Coffee Codex - The Log

Introduction

I’m at Nana’s Green Tea in Bellevue, WA and today I’m learning about the fundamentals of the log in distributed systems from this blog post from LinkedIn.

I’m trying matcha for the first time in this series.

Coffee

I’m interested in this because I covered how the backend of Convex works in a previous post and they heavily utilize a transaction log in order to maintain serializability. I’m curious how typical a solution like theirs is.

What is a Log

A log at its core is a very simple data structure, it’s append-only and totally-ordered. It looks like this:

Basic Log

There are some problems with just storing data in an append-only log as I’m sure we’ll cover. Some that immediately come to mind are that (1) reading records will be slow (Convex fixes this with indexes), (2) Durability of the log. Obviously implementing a “log” in a programming language can just be an array or linked list where you only allow .push operations, but that lives in memory so I’m curious to see how to make a log durable.

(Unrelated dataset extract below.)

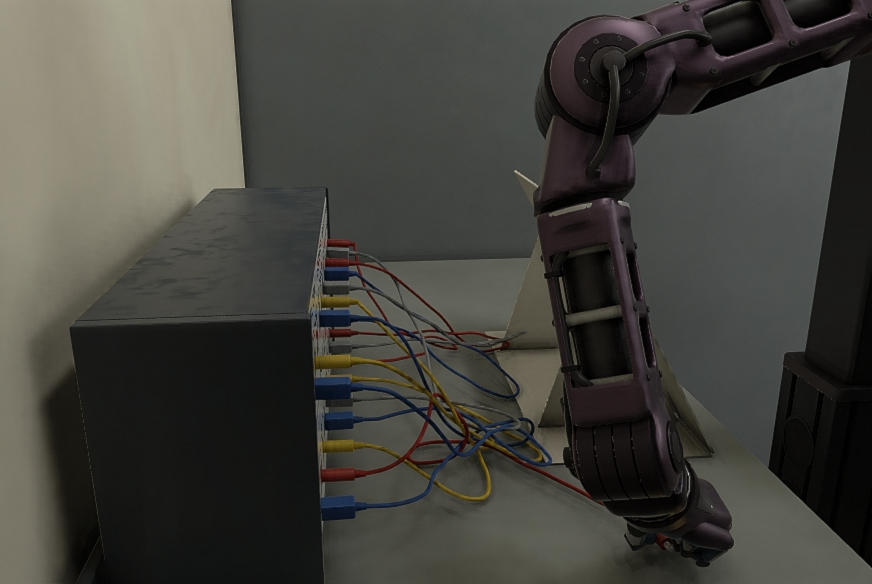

Once we have a log, it can be used as an authoritative source of information. We often see this in techniques like write-ahead-logging to help crash recovery.

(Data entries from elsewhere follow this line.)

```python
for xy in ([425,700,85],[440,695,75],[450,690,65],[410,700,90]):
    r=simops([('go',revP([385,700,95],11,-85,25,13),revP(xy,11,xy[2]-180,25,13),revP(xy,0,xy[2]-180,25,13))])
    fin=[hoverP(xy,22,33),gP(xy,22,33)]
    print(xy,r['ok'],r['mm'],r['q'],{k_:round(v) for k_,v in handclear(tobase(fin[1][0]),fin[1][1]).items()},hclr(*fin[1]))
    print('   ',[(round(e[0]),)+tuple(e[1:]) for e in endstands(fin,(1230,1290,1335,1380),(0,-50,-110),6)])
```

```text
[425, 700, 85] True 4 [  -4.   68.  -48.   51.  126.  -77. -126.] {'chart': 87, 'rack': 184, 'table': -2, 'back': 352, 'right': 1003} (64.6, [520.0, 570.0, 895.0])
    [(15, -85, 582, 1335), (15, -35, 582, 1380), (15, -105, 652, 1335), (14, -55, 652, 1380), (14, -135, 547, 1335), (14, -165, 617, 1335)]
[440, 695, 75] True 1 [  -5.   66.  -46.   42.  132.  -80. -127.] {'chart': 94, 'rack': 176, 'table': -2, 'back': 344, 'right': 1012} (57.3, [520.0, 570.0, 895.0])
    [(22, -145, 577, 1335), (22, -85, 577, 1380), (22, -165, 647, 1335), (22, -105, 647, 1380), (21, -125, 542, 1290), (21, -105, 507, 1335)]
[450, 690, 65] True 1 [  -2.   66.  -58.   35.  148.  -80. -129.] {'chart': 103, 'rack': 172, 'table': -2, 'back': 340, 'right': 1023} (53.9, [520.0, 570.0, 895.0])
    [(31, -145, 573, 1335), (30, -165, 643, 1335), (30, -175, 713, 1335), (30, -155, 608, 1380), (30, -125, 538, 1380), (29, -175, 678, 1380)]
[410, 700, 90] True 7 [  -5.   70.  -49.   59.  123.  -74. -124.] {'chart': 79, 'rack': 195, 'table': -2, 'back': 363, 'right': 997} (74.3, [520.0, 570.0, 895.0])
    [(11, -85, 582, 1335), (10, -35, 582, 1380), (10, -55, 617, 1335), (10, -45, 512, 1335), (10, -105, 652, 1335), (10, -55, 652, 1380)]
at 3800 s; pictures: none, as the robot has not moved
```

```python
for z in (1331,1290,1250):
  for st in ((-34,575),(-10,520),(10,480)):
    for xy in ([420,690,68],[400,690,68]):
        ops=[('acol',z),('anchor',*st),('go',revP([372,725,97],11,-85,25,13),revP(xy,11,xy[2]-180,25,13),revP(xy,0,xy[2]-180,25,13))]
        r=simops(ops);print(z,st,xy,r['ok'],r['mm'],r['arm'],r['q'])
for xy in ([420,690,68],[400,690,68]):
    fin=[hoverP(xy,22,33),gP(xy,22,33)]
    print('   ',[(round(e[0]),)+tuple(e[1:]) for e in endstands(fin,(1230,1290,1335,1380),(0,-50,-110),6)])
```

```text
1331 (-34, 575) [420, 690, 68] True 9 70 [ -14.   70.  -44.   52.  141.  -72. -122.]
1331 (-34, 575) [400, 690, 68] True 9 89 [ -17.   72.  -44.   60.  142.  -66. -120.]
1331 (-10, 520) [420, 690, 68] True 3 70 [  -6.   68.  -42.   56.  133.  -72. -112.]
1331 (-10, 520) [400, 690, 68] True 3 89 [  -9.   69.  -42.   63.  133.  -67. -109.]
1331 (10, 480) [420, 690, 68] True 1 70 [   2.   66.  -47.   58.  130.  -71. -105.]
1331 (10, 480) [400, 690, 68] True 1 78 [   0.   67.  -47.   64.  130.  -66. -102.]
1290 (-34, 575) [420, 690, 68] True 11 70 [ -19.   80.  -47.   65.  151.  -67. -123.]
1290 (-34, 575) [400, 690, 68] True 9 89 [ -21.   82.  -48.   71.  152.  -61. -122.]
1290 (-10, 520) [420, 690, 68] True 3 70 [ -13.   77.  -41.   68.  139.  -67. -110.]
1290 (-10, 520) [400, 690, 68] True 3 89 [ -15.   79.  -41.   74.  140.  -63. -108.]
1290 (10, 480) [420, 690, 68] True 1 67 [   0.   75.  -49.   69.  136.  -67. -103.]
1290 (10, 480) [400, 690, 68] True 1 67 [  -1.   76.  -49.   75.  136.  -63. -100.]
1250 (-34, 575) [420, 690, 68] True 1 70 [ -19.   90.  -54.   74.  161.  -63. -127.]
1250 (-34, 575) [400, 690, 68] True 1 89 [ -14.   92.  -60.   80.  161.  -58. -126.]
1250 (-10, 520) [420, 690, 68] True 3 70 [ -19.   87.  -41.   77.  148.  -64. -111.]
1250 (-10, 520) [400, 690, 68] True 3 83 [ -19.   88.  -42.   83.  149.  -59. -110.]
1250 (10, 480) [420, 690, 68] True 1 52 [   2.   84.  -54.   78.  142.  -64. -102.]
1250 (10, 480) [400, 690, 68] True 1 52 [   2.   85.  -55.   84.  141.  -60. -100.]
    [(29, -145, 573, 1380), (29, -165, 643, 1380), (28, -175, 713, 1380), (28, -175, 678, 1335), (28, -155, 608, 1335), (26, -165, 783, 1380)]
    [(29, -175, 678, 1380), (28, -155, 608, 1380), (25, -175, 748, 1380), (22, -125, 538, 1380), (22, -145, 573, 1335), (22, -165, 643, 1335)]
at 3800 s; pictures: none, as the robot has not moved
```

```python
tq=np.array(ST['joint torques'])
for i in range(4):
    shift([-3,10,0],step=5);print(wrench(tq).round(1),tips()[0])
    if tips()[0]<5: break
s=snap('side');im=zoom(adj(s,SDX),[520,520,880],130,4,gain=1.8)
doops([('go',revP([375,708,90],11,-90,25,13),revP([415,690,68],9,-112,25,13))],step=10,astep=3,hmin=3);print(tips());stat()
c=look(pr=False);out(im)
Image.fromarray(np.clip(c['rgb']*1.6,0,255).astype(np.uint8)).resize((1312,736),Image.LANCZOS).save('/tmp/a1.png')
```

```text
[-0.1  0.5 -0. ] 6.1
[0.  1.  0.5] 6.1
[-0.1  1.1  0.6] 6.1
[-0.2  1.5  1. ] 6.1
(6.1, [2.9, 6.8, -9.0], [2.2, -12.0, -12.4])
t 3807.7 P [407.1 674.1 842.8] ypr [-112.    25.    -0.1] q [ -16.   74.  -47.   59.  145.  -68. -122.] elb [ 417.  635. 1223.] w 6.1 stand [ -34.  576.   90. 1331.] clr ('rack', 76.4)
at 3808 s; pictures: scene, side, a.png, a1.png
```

Applications in distributed systems

Timing is notoriously hard in distributed systems, I have several blog posts covering the problems with physical clocks and usage of atomic clocks. The great thing about a log is that the timestamp of a log entry is just the index which acts as a logical timestamp.

There’s a distinction between a state-machine (active-active) and primary-backup (active-passive) model for logging. Let’s say we have an arithmetic program and each node has a starting state of the number 0. Then, the system gets a request to “Add 5”. What do we add to the log?

Log Models

OptionWhat’s loggedDescription
Log the request“Add 5”Just store the command (the intent). Each replica executes it.
Log the state change“New value = 5”Store the resulting state. Replicas don’t re-run the logic, just apply the result.

With the active-active model, we opt for the first approach where we store the intent. With the active-passive model, the leader stores the resulting value.

Even though people talk about the log like it’s a single thing, there isn’t one big central log sitting somewhere. Each node keeps its own local copy on disk, and consensus protocols such as Raft or Paxos make sure those copies all contain the same entries in the same order. From the system’s perspective, it behaves like one shared global log. Every node replays that log to stay in sync, even if one falls behind or crashes.

In the active–active model, multiple nodes can handle requests directly. Since they can all propose new entries, they have to coordinate through consensus to agree on the next command and its position in the log.

In the active–passive model, things are simpler because only the leader handles requests and writes to the log. The other nodes just replicate whatever the leader writes. Consensus still matters here, but mainly for leader election and ensuring everyone agrees on who is in charge.

Both approaches rely on consensus, just in different ways. Active–active uses it to agree on what goes into the log, while active–passive uses it to agree on who gets to write to it. Either way, consensus keeps all the nodes aligned and moving together.